Anger is one of those strong emotions that gets a bad rap. The truth is that anger can be an important signal that someone (or something) is causing us real or perceived harm. Feeling angry isn’t the problem. How we respond to anger, however, can lead to all kinds of problems. For example, verbally or physically attacking others is detrimental for everyone.
Turning anger inward can also be harmful when it results in depression.
A challenge with anger is that many people react to it unconsciously. Therapy helps us learn how to pause and identify whether our anger is being caused by a present situation—or if it is being “triggered” by an event that occurred during childhood. Knowing the difference can benefit all of our relationships. Learning how to express anger constructively—and not destructively—can also be very empowering.

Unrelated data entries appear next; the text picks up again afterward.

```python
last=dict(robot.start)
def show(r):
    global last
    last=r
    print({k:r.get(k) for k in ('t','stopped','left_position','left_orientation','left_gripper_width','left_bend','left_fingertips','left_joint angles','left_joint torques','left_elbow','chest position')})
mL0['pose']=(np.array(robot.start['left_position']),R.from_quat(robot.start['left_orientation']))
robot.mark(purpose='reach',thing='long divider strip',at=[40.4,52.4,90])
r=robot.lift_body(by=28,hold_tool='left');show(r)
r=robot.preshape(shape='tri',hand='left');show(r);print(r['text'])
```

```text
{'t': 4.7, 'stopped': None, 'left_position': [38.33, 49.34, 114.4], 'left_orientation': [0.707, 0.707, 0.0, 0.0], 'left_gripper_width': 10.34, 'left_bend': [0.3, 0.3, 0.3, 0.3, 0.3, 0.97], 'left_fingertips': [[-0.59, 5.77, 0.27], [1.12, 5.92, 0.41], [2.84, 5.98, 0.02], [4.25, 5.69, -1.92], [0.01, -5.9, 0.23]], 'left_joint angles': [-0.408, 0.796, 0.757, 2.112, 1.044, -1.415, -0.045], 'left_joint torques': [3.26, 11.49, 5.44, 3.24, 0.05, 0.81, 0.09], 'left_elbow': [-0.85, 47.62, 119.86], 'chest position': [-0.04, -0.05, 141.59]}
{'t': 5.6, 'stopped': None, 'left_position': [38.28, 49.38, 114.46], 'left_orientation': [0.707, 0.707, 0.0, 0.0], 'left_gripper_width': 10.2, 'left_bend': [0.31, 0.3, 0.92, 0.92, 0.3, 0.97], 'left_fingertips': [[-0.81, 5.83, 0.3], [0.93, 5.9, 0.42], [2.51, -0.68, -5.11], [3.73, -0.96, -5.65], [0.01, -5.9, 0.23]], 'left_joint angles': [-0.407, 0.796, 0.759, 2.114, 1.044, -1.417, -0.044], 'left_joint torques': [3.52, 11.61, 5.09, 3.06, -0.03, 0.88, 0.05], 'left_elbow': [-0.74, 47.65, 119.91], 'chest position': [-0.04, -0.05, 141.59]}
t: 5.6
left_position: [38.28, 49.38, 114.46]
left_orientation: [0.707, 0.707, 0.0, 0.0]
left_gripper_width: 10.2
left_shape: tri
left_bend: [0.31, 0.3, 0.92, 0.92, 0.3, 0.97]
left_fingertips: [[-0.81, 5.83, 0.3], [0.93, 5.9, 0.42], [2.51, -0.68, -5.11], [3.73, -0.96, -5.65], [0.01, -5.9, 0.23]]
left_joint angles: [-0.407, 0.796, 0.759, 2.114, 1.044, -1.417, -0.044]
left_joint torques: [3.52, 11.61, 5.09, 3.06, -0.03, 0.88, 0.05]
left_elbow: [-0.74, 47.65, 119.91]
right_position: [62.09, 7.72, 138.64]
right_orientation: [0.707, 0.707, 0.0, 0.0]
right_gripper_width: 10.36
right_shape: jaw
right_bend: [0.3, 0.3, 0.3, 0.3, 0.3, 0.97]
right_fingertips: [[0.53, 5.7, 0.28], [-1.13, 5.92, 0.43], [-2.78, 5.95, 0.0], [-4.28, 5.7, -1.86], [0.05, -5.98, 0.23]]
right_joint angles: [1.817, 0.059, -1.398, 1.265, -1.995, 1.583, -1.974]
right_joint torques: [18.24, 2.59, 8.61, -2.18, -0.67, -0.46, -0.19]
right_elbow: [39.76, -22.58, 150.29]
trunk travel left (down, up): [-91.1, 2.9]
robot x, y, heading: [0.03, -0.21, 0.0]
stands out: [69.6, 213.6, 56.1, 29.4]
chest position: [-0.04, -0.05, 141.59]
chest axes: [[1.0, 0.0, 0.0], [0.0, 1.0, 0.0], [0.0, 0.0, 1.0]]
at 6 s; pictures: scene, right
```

Some people can benefit from learning how to manage their anger, especially if they find they are often being triggered. It's also important to note that simply "stuffing" or ignoring one's anger is not generally helpful. This is often the default approach for men. We are taught, at very young ages that it is not safe or appropriate to be angry. This learning can start as early as when we are told not to cry as very small children. Crying is often a small child's only way to express his or her anger. When we are told to stop, we learn that we are either not allowed to cry or are "bad" for crying. Developing practices and tools to help us to transform the very natural energy of anger into something that is more helpful. It is important to get help with anger before it becomes chronic or out of control.
Healthy expression of anger always begins with awareness. The therapeutic journey is a process that requires persistence and practice. But the freedom that can be achieved is priceless.